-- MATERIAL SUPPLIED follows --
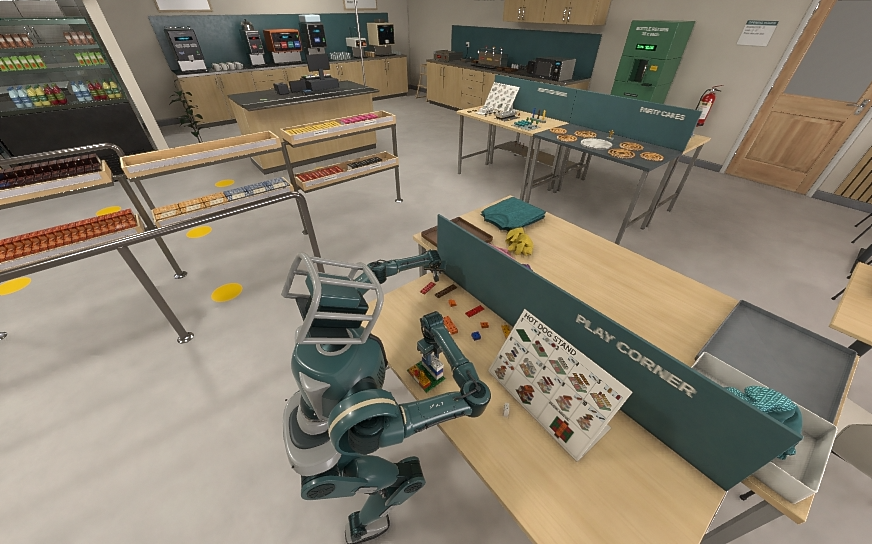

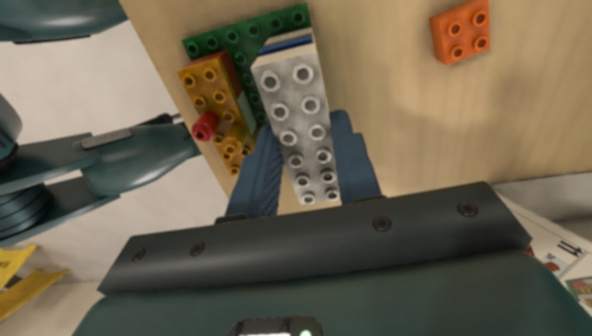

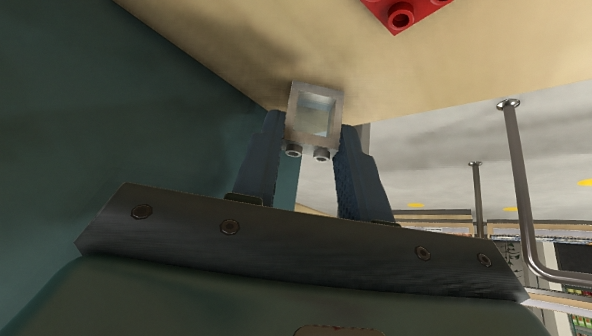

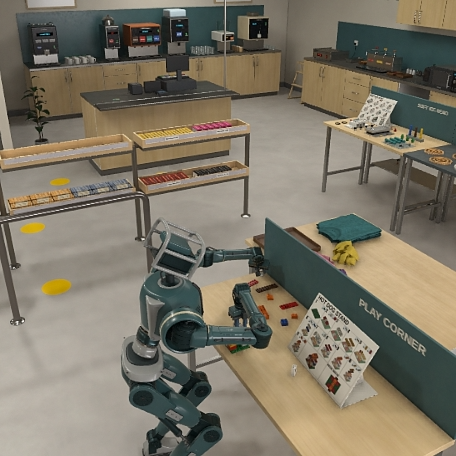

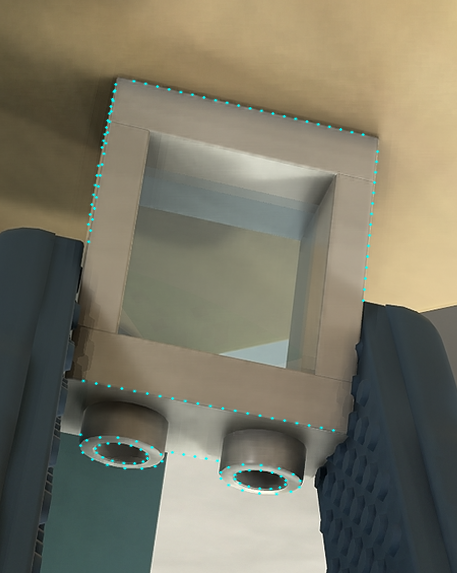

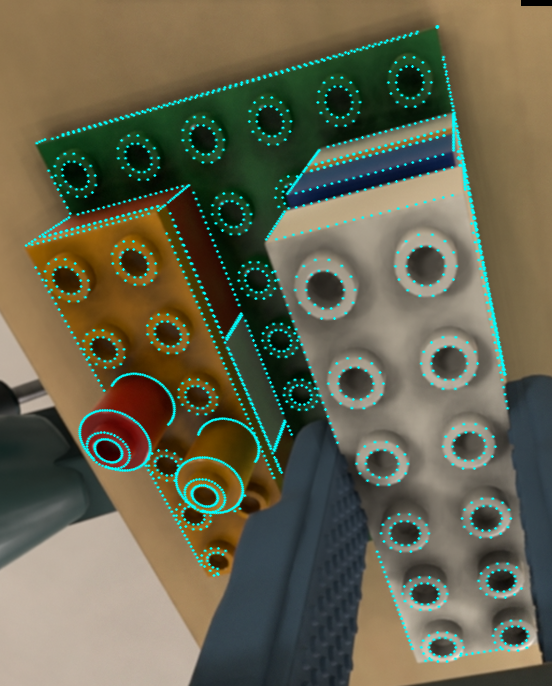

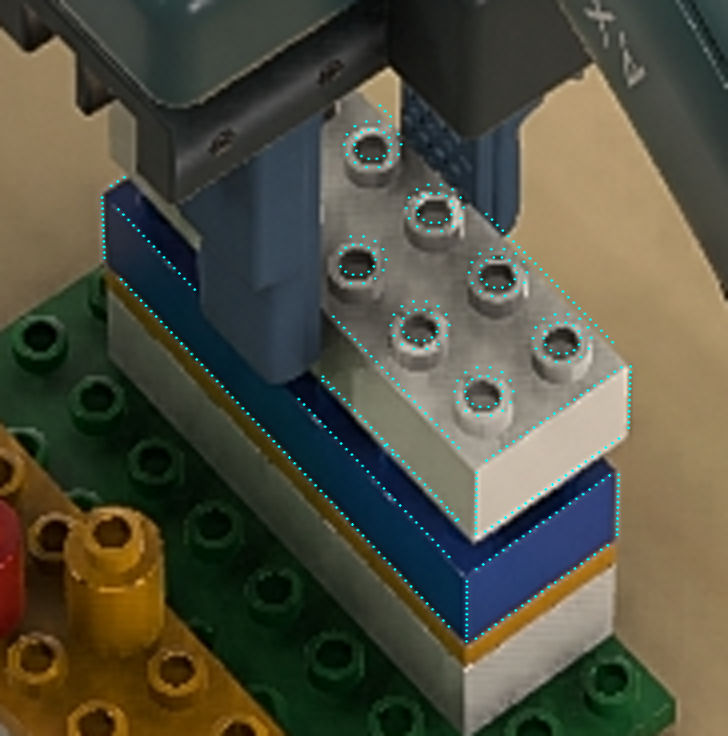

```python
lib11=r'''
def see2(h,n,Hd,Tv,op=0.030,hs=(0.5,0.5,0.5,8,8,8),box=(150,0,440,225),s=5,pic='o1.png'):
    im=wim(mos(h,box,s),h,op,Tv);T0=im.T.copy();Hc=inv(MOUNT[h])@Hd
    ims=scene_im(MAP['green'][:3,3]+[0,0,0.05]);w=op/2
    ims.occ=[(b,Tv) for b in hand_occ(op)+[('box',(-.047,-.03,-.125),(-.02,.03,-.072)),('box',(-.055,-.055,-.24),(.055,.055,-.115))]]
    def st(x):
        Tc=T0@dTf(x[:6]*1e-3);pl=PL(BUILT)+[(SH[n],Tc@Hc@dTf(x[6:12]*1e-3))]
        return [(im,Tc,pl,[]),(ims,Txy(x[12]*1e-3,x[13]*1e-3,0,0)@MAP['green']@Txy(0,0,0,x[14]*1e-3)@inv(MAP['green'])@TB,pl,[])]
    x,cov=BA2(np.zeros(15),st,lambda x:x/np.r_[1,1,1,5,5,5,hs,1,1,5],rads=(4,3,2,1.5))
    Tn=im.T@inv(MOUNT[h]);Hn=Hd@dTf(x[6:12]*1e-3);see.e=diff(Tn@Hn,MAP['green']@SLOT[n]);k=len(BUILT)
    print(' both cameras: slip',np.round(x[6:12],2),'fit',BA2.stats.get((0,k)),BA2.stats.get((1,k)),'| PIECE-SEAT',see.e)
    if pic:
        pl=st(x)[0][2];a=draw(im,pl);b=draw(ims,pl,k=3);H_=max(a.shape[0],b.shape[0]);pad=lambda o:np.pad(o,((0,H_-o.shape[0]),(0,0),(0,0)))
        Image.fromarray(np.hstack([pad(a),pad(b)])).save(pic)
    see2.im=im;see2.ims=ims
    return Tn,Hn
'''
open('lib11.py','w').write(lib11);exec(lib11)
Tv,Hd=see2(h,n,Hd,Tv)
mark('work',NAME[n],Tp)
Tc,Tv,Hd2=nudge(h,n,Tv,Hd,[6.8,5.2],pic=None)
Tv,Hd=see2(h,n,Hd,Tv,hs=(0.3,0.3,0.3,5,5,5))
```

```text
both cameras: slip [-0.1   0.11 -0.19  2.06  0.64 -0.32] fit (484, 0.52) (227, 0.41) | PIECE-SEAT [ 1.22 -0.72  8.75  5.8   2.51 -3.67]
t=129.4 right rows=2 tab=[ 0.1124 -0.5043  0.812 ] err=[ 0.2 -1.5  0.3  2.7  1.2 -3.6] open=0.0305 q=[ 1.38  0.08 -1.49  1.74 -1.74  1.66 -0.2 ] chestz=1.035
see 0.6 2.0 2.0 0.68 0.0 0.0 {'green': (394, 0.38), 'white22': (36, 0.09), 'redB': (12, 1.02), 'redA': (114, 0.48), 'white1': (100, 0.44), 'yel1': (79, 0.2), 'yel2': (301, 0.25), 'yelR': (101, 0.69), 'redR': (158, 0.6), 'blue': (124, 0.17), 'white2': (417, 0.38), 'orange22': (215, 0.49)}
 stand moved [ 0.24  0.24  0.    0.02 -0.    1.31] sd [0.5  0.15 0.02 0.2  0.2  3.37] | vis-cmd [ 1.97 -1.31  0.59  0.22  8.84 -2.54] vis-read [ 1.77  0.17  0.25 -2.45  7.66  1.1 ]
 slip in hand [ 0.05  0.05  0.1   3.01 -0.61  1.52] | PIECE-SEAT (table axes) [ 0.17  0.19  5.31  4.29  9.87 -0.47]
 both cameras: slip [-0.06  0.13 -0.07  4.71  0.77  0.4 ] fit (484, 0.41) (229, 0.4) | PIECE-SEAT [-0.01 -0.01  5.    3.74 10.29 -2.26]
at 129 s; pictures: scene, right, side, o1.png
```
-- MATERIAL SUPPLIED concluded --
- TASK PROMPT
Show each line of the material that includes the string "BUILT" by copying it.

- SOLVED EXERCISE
        Tc=T0@dTf(x[:6]*1e-3);pl=PL(BUILT)+[(SH[n],Tc@Hc@dTf(x[6:12]*1e-3))]
    Tn=im.T@inv(MOUNT[h]);Hn=Hd@dTf(x[6:12]*1e-3);see.e=diff(Tn@Hn,MAP['green']@SLOT[n]);k=len(BUILT)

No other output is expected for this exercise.